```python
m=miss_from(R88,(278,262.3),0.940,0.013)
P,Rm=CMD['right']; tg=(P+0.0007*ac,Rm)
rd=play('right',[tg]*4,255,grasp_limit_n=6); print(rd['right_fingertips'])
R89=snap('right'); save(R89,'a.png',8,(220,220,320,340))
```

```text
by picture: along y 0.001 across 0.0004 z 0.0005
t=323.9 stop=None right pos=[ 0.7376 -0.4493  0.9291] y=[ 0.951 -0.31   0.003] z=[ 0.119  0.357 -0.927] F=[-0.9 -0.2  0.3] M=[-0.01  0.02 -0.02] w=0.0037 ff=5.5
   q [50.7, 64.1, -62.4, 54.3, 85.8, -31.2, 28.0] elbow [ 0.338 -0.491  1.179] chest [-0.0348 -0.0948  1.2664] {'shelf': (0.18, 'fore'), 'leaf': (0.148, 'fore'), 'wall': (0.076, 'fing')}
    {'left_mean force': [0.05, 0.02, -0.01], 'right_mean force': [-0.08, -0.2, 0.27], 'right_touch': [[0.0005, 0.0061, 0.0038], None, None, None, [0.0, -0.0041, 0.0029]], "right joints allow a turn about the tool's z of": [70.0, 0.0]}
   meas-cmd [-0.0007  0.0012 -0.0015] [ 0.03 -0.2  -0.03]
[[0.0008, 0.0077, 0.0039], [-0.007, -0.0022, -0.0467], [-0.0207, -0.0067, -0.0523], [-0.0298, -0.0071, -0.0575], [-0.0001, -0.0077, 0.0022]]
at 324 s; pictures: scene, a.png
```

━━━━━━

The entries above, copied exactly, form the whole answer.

```python
m=miss_from(R88,(278,262.3),0.940,0.013)
P,Rm=CMD['right']; tg=(P+0.0007*ac,Rm)
rd=play('right',[tg]*4,255,grasp_limit_n=6); print(rd['right_fingertips'])
R89=snap('right'); save(R89,'a.png',8,(220,220,320,340))
```

```text
by picture: along y 0.001 across 0.0004 z 0.0005
t=323.9 stop=None right pos=[ 0.7376 -0.4493  0.9291] y=[ 0.951 -0.31   0.003] z=[ 0.119  0.357 -0.927] F=[-0.9 -0.2  0.3] M=[-0.01  0.02 -0.02] w=0.0037 ff=5.5
   q [50.7, 64.1, -62.4, 54.3, 85.8, -31.2, 28.0] elbow [ 0.338 -0.491  1.179] chest [-0.0348 -0.0948  1.2664] {'shelf': (0.18, 'fore'), 'leaf': (0.148, 'fore'), 'wall': (0.076, 'fing')}
    {'left_mean force': [0.05, 0.02, -0.01], 'right_mean force': [-0.08, -0.2, 0.27], 'right_touch': [[0.0005, 0.0061, 0.0038], None, None, None, [0.0, -0.0041, 0.0029]], "right joints allow a turn about the tool's z of": [70.0, 0.0]}
   meas-cmd [-0.0007  0.0012 -0.0015] [ 0.03 -0.2  -0.03]
[[0.0008, 0.0077, 0.0039], [-0.007, -0.0022, -0.0467], [-0.0207, -0.0067, -0.0523], [-0.0298, -0.0071, -0.0575], [-0.0001, -0.0077, 0.0022]]
at 324 s; pictures: scene, a.png
```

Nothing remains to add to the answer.